A predicted structure was parsed into domains by
Protein Domain Parser (PDP) [59]. Since some transcription factors did not have homologous templates
found in PDB, DOMAC [60], an accurate ab initio
domain prediction tool, was also used to predict
domains for each transcription factor.
The protein sequences in the same family were
aligned by MUSCLE [53] and visualized by WebLogo
[61]. A consensus sequence was derived from the multiple sequence alignment by selecting the most frequently
appeared amino acid at each position.
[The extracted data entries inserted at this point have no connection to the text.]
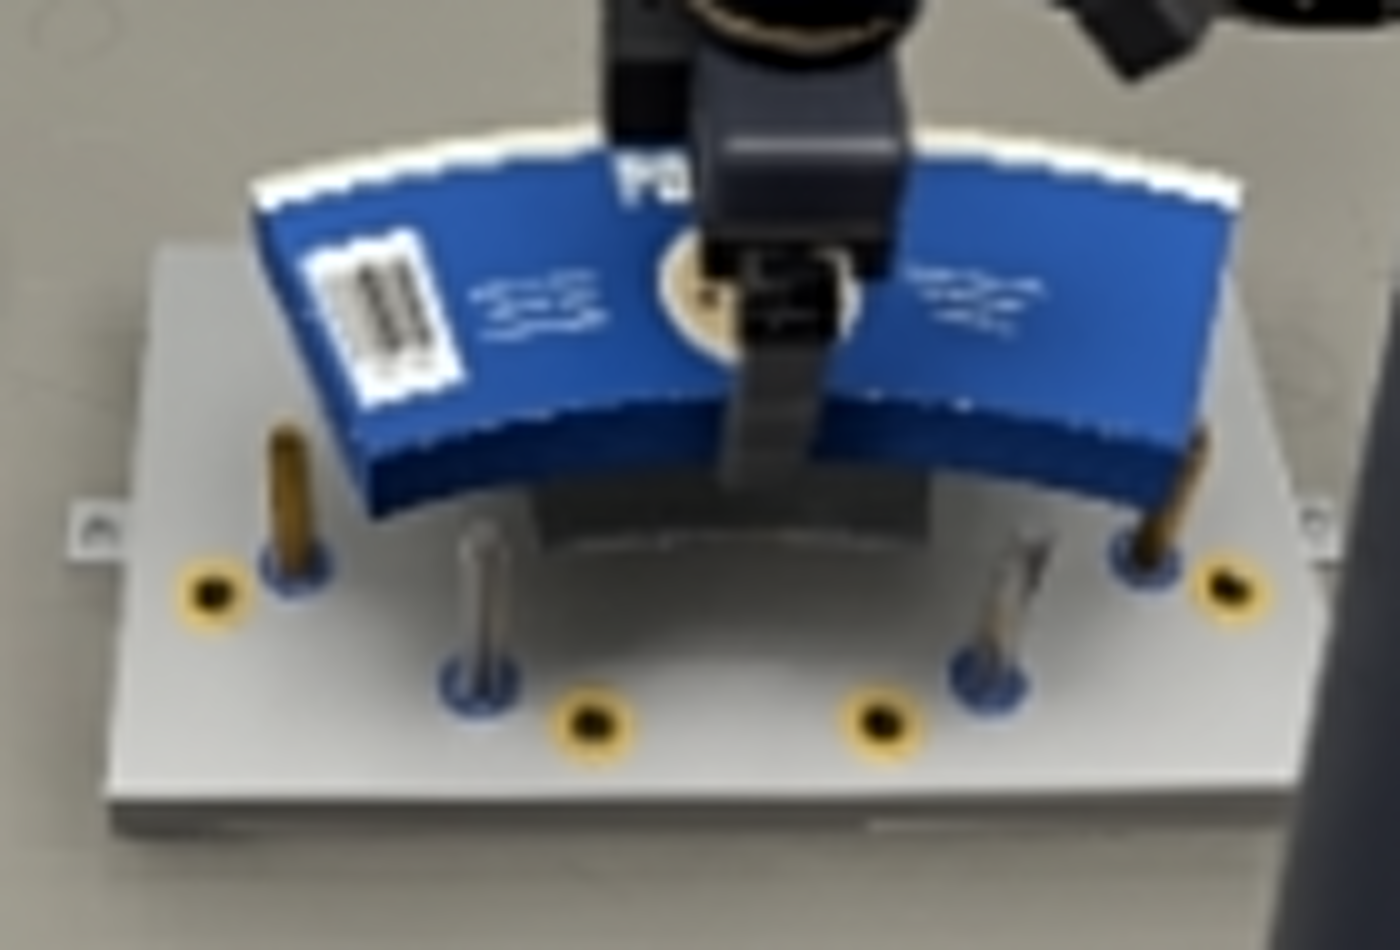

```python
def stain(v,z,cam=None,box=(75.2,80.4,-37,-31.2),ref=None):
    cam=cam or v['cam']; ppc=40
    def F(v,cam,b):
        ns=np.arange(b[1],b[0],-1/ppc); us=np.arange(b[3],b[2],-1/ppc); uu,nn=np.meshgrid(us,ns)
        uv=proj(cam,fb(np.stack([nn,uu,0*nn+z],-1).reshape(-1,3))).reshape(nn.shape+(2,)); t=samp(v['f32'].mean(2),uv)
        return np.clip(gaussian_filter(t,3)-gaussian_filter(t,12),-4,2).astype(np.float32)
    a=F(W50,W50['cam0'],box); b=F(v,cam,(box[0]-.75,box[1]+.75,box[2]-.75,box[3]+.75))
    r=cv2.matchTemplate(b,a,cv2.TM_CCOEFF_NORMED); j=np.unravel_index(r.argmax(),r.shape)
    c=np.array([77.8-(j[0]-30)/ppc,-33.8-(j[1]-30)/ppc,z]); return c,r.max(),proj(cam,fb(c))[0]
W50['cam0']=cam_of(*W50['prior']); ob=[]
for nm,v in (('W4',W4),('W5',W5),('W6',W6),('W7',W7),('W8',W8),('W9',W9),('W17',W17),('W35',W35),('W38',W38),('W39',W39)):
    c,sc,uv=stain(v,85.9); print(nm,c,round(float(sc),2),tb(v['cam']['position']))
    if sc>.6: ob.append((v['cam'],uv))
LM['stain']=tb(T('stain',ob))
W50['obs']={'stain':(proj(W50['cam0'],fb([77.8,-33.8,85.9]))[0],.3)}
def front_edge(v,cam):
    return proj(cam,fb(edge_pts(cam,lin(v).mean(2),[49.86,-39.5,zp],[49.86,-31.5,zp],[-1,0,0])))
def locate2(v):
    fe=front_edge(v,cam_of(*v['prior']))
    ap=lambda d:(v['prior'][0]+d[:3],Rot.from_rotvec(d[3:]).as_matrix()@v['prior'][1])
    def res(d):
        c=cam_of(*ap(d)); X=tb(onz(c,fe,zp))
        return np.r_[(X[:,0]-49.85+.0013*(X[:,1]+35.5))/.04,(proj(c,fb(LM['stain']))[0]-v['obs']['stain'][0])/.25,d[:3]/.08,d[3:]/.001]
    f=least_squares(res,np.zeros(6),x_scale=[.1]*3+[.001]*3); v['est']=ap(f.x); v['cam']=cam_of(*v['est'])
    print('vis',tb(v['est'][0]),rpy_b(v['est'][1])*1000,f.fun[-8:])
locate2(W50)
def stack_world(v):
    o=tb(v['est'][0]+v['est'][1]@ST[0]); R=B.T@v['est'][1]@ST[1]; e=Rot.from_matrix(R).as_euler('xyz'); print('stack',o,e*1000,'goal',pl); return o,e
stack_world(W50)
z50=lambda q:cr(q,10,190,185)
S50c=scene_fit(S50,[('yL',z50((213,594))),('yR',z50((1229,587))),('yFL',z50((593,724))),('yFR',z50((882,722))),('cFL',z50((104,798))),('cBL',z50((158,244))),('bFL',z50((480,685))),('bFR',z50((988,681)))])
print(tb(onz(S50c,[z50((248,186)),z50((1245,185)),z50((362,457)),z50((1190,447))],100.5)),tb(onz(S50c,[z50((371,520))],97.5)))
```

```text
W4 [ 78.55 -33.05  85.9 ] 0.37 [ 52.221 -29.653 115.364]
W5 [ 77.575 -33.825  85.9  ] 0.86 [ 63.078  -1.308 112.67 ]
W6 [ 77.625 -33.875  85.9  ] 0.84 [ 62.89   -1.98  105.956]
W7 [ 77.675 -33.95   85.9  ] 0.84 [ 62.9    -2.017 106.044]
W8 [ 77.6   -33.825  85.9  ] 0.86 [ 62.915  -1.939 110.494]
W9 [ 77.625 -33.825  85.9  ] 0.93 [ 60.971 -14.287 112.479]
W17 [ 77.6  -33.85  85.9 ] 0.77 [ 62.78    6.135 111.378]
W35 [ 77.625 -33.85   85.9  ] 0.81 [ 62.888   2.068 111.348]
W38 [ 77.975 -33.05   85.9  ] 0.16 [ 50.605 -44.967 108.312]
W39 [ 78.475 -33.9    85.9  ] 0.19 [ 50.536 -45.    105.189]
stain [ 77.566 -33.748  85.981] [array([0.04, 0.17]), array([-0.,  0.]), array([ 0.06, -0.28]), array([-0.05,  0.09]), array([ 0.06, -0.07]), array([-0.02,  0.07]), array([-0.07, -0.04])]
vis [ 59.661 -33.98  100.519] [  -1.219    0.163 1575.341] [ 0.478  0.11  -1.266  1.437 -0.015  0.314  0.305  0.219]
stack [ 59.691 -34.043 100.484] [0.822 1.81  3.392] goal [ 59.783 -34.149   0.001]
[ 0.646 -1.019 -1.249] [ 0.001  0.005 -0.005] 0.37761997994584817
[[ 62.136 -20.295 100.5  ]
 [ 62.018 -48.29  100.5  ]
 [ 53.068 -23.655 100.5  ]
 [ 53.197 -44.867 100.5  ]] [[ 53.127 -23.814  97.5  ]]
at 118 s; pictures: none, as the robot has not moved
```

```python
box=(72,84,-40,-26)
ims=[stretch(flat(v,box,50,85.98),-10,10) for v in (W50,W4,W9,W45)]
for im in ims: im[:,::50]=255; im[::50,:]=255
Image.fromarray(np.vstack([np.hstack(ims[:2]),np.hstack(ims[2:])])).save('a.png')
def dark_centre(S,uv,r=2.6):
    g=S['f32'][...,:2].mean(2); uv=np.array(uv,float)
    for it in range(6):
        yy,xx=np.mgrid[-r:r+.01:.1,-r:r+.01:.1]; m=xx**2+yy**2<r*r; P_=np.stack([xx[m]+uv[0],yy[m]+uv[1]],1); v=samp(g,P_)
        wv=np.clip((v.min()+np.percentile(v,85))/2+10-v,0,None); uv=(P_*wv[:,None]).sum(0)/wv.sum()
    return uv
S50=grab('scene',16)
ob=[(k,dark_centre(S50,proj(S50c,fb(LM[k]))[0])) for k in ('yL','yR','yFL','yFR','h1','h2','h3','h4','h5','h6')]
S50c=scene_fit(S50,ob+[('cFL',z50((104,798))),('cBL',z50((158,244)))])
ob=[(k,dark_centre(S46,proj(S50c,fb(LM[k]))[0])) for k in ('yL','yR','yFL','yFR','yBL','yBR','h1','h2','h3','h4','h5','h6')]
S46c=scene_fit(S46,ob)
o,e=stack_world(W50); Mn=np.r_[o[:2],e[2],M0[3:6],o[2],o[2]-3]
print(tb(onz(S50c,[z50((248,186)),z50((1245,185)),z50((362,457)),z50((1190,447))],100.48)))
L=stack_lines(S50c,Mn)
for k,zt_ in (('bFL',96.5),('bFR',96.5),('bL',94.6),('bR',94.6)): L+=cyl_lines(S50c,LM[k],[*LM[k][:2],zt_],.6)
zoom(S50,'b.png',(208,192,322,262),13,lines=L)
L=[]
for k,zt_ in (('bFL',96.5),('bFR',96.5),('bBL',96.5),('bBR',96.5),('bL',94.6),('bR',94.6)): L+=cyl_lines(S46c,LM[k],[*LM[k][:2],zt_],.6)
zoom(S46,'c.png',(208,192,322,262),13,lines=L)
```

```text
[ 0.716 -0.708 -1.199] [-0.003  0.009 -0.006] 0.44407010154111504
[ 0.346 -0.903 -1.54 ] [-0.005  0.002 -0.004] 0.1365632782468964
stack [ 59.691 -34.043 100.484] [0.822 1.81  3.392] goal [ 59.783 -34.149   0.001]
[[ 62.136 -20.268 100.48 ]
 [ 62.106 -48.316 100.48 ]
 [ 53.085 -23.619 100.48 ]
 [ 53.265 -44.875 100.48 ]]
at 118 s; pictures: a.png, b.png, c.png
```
The multiple
sequence alignments were also used to identify the conserved signatures (likely the DNA binding domains) for
each family.
All of the bioinformatics tools incorporated to construct SoyDB can be used to automatically annotate
other species in the future.
Links to External Databases and Datasets
In order to annotate the functions of soybean transcription factors, each TF protein sequence was searched
against the soybean TF database PlantTFDB, NCBI
known EST sequences, and other general protein databases by PSI-BLAST or TBLASTN. The external protein
databases include Swiss-Prot [32], TAIR [33], RefSeq
[24], SMART [34], Pfam [27], KEGG [35], SPRINTS
[36], EMBL [37], InterPro [38], PROSITE [39], and
Gene Ontology [20]. Web links to these databases were
created when the same transcription factor or its homologous proteins were found in them; and for each database or EST dataset only the PSI-BLAST or PBLASTN
hit with the smallest e-values was listed in SoyDB. To
search the known EST sequences, PSI-BLAST was first
used to build a position-specific score matrix for each
transcription factor. TBLASTN was then used to search
each protein sequence against three known EST datasets: EST human, EST mouse, and EST others. GenBank
[62] web page of each EST hit was linked to SoyDB
website. The gene expression of a subset of TF genes
(about 1,000 TF genes) was recently published [63].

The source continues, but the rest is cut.